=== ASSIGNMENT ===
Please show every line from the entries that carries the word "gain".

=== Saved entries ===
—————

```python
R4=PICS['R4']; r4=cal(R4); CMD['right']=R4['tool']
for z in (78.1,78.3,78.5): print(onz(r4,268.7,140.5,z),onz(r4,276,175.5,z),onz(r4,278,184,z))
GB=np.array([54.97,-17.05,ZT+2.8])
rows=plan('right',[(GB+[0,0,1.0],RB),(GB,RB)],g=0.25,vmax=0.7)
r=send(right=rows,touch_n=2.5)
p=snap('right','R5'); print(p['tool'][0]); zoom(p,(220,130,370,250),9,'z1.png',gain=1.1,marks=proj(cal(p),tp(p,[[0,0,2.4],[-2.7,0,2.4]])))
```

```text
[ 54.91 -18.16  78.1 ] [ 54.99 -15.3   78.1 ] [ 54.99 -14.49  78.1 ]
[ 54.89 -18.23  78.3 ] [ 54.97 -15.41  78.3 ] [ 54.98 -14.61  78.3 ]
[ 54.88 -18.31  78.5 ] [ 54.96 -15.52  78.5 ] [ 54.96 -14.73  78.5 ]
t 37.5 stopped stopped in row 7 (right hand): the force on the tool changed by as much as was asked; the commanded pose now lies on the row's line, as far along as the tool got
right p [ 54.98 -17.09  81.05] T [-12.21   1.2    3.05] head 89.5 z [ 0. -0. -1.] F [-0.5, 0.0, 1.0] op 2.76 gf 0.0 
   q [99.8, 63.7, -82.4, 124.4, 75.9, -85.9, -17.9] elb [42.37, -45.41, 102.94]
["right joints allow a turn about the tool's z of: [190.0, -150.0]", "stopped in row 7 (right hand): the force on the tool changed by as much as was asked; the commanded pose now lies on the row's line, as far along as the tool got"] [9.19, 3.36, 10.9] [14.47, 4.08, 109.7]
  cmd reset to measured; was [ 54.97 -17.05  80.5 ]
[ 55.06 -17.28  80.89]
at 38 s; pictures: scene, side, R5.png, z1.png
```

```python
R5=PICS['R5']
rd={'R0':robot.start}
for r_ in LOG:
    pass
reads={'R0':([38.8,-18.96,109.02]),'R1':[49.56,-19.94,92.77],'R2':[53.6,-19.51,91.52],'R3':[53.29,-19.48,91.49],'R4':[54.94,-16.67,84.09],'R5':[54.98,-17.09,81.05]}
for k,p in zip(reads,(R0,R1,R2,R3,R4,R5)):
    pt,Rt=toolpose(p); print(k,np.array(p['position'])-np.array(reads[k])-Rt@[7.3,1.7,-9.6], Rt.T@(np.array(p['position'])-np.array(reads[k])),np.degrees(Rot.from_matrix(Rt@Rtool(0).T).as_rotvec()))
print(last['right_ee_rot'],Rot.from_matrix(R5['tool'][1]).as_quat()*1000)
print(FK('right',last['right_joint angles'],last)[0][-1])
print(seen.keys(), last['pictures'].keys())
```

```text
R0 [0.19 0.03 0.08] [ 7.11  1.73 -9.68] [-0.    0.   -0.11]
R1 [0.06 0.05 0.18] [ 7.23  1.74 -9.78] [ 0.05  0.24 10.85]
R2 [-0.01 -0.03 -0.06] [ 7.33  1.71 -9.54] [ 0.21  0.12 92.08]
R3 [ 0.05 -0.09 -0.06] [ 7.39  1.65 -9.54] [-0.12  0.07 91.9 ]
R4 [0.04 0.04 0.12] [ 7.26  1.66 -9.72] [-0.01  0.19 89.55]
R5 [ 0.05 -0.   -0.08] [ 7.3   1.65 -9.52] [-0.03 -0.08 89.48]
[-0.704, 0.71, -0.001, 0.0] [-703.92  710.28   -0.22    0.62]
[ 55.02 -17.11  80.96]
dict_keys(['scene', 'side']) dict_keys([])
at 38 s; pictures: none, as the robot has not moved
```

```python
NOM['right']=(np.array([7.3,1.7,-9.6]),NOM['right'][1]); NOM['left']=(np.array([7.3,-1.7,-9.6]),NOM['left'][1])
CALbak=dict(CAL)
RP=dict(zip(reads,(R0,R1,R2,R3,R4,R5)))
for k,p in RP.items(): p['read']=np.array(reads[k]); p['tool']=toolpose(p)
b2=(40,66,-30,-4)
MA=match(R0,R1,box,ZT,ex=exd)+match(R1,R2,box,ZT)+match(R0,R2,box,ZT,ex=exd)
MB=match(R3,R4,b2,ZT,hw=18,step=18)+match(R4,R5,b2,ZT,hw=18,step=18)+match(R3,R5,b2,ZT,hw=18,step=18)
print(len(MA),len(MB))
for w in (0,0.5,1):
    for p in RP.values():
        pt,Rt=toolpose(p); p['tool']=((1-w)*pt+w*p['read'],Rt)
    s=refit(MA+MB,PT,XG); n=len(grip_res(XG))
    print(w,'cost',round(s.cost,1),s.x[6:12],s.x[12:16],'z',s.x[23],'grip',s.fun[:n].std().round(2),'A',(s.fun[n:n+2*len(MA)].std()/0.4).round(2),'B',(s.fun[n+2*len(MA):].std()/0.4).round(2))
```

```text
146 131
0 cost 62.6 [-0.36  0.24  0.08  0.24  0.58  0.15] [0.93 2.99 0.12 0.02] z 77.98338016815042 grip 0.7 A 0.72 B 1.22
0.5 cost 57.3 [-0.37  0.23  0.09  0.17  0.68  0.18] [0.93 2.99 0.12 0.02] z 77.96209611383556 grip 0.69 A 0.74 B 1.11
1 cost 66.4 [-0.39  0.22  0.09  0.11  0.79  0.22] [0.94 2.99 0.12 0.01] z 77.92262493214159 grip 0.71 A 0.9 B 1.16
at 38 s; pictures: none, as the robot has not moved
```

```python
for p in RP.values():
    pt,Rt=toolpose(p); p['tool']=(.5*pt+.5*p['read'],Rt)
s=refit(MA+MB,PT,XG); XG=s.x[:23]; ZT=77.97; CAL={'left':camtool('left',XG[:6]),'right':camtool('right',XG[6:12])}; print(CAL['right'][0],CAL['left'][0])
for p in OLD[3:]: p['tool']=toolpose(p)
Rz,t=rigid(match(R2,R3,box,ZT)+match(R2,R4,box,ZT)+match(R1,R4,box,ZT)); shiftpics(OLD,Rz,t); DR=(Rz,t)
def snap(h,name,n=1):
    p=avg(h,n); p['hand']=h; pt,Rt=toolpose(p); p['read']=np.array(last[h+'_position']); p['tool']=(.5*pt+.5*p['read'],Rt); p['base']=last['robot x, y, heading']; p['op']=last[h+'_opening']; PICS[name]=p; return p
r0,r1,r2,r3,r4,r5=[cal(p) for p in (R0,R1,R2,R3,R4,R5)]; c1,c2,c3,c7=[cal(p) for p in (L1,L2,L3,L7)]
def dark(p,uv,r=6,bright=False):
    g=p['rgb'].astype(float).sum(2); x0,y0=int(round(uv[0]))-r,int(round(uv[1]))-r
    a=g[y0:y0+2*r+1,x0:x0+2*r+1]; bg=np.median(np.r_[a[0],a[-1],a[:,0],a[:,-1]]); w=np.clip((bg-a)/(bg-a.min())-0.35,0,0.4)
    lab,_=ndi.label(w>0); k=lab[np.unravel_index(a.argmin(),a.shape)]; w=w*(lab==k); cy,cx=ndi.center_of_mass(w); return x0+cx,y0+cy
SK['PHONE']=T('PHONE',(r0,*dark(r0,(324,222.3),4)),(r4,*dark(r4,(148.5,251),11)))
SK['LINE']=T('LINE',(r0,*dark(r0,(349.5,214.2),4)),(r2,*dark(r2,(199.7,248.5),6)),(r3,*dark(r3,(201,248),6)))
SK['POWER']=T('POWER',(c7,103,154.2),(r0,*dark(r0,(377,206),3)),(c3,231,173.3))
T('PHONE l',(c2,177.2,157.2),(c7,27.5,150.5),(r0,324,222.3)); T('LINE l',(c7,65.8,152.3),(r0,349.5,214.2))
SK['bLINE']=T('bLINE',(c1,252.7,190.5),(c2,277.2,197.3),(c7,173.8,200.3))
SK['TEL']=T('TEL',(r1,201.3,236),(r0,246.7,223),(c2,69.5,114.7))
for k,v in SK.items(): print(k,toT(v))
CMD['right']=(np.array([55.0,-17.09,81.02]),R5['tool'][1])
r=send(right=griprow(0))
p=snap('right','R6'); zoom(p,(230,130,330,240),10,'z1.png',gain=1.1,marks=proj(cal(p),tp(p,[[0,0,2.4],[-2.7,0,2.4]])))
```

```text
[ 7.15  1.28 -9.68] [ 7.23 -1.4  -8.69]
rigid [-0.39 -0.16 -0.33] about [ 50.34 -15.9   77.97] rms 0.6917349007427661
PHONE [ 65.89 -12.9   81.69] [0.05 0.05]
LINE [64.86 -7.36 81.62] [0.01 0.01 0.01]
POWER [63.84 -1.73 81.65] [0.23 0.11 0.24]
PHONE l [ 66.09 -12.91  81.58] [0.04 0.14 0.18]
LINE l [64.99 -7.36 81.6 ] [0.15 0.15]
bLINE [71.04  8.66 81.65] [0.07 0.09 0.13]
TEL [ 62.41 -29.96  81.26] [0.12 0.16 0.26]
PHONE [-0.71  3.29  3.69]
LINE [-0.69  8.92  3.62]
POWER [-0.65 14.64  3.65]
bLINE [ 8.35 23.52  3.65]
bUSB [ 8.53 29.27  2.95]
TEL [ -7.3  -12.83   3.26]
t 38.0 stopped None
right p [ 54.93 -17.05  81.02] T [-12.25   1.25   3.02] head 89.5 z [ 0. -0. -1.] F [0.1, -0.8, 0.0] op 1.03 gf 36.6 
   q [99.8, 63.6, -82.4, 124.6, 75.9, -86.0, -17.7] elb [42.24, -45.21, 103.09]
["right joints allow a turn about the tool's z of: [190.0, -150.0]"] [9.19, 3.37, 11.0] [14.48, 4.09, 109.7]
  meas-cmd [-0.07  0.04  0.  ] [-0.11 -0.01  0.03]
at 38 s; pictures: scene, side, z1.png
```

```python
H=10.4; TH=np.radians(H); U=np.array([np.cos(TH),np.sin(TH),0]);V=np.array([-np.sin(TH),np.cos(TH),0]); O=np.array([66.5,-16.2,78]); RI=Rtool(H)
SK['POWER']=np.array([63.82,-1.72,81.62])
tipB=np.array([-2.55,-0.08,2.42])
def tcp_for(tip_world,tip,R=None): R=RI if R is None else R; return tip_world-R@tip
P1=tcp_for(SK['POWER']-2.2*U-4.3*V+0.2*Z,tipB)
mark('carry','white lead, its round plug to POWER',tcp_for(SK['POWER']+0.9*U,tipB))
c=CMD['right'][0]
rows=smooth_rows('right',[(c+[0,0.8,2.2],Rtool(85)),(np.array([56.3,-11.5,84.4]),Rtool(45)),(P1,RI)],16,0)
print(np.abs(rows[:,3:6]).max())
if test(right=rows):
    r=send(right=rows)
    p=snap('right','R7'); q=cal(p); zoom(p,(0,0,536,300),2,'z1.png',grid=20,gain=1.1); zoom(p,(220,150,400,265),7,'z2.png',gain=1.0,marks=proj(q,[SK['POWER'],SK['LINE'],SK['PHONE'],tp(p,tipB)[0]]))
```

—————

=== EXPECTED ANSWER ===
p=snap('right','R5'); print(p['tool'][0]); zoom(p,(220,130,370,250),9,'z1.png',gain=1.1,marks=proj(cal(p),tp(p,[[0,0,2.4],[-2.7,0,2.4]])))
p=snap('right','R6'); zoom(p,(230,130,330,240),10,'z1.png',gain=1.1,marks=proj(cal(p),tp(p,[[0,0,2.4],[-2.7,0,2.4]])))
    p=snap('right','R7'); q=cal(p); zoom(p,(0,0,536,300),2,'z1.png',grid=20,gain=1.1); zoom(p,(220,150,400,265),7,'z2.png',gain=1.0,marks=proj(q,[SK['POWER'],SK['LINE'],SK['PHONE'],tp(p,tipB)[0]]))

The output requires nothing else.